Caro Presidente Mattarella,

Ho ascoltato con profonda attenzione il discorso che ha svolto nella sera dell’ultimo dell’anno. Tanti discorsi condivisibili, altri ripetitivi fino alla noia, come quei buoni propositi che ogni anno poi sfumano puntualmente.

Certo, proprio non ho digerito quella considerazione del “buon italiano”. Quel “sei un bravo cittadino solo se paghi le tasse”. Non ci voglio stare, soprattutto in un Paese che incassa tanti soldi dai propri contribuenti, ma poi puntualmente non rende nessun tipo di servizio indietro.

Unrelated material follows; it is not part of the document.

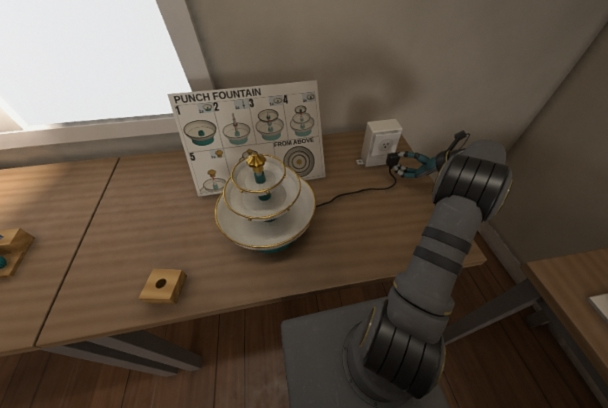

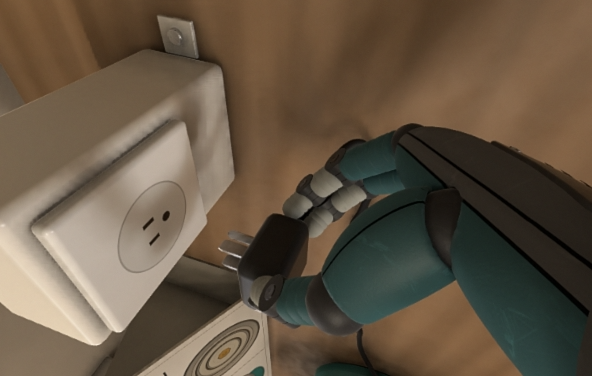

Oggi l’Italia, caro Presidente, è il quarto Paese europeo con la più alta pressione fiscale. Davanti a noi solo Danimarca, Francia e Belgio. Paesi dove le tasse costano, ma in termini di assistenza e servizi stanno avanti a noi anni luce.

Qui invece paghi tasse su tutto: su 1000 euro di stipendio, 200 li regali allo Stato, magari in professioni dove nemmeno ti viene riconosciuto un sindacato. Ti tassano i beni alimentari, la benzina che ormai è un lusso di sempre meno persone, le bollette non ne parliamo proprio.

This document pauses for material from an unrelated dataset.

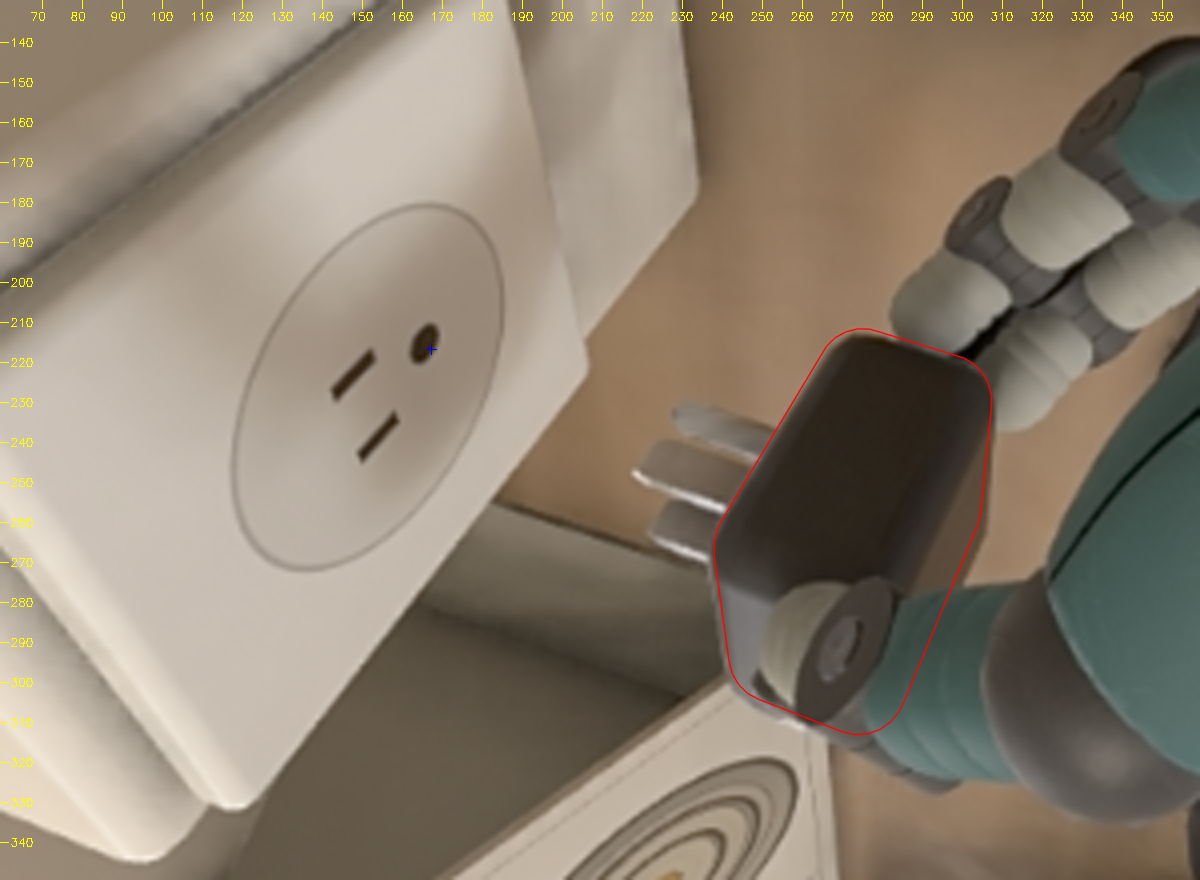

Oggi, l’Italia invece di essere una “Repubblica fondata sul Lavoro”, sembra aver coniato il nuovo slogan di “Repubblica fondata sulle tasse”. L’immagine di uno Stato usuraio, capace di succhiare dagli onesti cittadini e lasciare arricchirsi i soliti intoccabili.

Presidente, non è un inno all’evasione fiscale questa lettera. La considerazione di un cittadino che paga puntualmente ogni tassa, osserva la città e il potere d’acquisto dei suoi concittadini. Cosa ci offre lo Stato in cambio? Una sanità pubblica al collasso. Fior di città, in primis Roma, lasciate al degrado. Mezzi pubblici fatiscenti. Servizi di ogni tipo ai limiti dell’indecente o addirittura inesistenti. Una scuola diventata per pochi, tra il costo proibitivo dei libri e le strutture pubbliche mal tenute.

Presidente, l’anno prossimo esca dal Quirinale. Si faccia una passeggiata al mercato o nelle vie del quartiere Esquilino. Vedrà con i suoi occhi di come la realtà, a differenza del discorso che le hanno scritto, è ben diversa da quella che ha dipinto.